Independent Practitioners/Contractors  The independent public relations practitioner is usually hired to accomplish a specific task, one that is ordinarily but not always predetermined. Payment may take the form of a flat fee, a fee plus expenses or a base fee plus hourly charges and expenses. The less experienced the PR practitioner is, the more often he or she will have to work for a flat fee.

Although some experienced independents prefer to bill for actual costs, they price a job based on the hours to complete it multiplied by an hourly rate. They often increase these costs by a certain percentage to cover overhead and profit. Independent public relations professionals sometimes function as public relations counselors. Some independent practitioners work almost exclusively as counselors.

A PR counselor is called in at an advisory level and works for a consultant's fee, which he or she sets, with hours and expenses added. The counselor studies and researches, interviews the people involved, outlines recommendations and makes a formal presentation of these.

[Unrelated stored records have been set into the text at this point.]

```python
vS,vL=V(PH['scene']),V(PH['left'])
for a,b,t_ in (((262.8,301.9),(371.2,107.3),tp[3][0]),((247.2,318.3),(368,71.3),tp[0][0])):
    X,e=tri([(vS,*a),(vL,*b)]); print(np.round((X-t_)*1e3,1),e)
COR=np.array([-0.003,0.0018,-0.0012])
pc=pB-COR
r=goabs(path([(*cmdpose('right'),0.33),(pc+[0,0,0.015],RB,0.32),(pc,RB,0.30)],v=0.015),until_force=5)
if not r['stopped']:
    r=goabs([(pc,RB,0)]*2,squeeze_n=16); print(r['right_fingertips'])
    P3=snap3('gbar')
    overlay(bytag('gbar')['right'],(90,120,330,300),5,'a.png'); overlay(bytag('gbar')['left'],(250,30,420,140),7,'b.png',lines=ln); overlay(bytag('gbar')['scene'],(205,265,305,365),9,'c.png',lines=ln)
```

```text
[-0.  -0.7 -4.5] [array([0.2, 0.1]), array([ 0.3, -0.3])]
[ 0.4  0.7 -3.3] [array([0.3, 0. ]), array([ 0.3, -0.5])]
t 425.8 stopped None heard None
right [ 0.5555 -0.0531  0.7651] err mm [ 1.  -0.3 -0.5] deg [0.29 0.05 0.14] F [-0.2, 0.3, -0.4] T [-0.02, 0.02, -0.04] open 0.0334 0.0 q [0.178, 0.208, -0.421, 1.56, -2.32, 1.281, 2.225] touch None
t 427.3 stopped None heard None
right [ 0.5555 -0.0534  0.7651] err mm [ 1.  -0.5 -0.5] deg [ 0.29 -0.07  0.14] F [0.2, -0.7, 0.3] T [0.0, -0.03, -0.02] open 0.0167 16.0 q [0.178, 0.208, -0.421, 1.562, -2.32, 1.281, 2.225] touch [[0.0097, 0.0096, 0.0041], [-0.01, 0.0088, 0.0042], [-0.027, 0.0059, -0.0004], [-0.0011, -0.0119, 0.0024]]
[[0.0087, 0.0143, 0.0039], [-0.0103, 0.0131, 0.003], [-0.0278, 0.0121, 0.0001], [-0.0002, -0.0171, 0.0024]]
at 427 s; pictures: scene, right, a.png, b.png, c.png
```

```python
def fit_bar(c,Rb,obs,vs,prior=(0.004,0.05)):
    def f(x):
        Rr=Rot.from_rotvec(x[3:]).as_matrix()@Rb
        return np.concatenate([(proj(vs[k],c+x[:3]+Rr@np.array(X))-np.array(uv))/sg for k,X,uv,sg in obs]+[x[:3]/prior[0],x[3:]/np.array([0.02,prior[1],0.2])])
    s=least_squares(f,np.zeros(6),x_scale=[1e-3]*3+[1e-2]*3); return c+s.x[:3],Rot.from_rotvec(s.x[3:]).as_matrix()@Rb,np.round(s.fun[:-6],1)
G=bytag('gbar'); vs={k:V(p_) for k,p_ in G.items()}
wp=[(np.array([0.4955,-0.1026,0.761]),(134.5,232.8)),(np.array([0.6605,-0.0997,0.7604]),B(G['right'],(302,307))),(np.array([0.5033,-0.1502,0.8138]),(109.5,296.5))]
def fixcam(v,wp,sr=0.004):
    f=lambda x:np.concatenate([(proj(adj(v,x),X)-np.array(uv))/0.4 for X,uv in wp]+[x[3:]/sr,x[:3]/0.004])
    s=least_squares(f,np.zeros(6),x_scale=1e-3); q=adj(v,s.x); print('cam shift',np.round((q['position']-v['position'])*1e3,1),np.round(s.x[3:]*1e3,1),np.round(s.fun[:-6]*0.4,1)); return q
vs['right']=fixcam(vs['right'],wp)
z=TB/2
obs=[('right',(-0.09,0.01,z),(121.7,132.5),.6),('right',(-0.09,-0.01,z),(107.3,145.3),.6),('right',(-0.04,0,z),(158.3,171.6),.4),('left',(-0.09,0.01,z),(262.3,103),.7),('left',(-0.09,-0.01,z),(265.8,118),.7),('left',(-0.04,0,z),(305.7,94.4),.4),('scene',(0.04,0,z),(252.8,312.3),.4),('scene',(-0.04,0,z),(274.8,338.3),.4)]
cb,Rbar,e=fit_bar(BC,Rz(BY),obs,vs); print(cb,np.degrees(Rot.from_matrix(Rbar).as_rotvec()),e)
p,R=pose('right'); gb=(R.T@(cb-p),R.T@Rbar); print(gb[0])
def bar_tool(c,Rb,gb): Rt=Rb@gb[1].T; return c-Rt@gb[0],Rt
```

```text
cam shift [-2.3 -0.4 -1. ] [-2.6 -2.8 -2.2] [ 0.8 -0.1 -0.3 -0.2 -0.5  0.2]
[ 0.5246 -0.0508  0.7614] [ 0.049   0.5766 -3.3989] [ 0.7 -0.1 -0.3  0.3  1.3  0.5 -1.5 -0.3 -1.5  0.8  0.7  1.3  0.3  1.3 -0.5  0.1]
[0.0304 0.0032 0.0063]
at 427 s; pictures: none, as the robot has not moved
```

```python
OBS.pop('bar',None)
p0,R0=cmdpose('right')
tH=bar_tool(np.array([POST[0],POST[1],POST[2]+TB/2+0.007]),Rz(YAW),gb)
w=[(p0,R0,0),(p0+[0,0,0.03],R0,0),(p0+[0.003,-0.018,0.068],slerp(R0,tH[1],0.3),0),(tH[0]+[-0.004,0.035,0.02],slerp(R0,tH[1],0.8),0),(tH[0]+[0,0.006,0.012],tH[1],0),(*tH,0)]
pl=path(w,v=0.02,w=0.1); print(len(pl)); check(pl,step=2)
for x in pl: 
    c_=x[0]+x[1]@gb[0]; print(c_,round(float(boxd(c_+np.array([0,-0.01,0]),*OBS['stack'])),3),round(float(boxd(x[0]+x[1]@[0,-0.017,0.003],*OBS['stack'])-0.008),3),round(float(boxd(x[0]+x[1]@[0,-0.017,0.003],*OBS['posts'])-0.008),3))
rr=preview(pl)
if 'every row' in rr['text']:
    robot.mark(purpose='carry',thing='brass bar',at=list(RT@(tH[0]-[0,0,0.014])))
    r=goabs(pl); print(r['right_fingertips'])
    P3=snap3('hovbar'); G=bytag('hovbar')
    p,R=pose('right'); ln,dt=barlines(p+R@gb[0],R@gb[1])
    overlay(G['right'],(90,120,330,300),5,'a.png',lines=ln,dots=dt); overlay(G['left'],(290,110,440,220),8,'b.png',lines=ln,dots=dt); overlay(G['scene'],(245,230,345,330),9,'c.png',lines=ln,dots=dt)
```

The program is then implemented by other PR workers at the organization or at an agency. Counselors may work independently or they may be associated with a firm as senior members. Some independent PR practitioners do various PR jobs, but most are strictly counselors.


Some counselors are sensitive about their role because people tend to view them as behind the scenes influence peddlers. Another misconception is that counselors are simply unemployed would-be staffers. Public confusion is understandable, because counselors are advisers who possess special areas of expertise, most of it gained in agency or corporate work. Their value resides in their experience, in the people they know and are able to call upon and in their skill as researchers, analyzers, communicators and persuaders.

Some counselors develop reputations for helping institutions prepare for and handle crisis communications. Others are known for their ability to help institutions establish and maintain good government relations (at all levels but primarily the federal level). Still others are called on for their ability to help with internal problems, typically involving employee relations. Counselors as senior practitioners often develop staffs that include younger people who have particular strengths or specializations.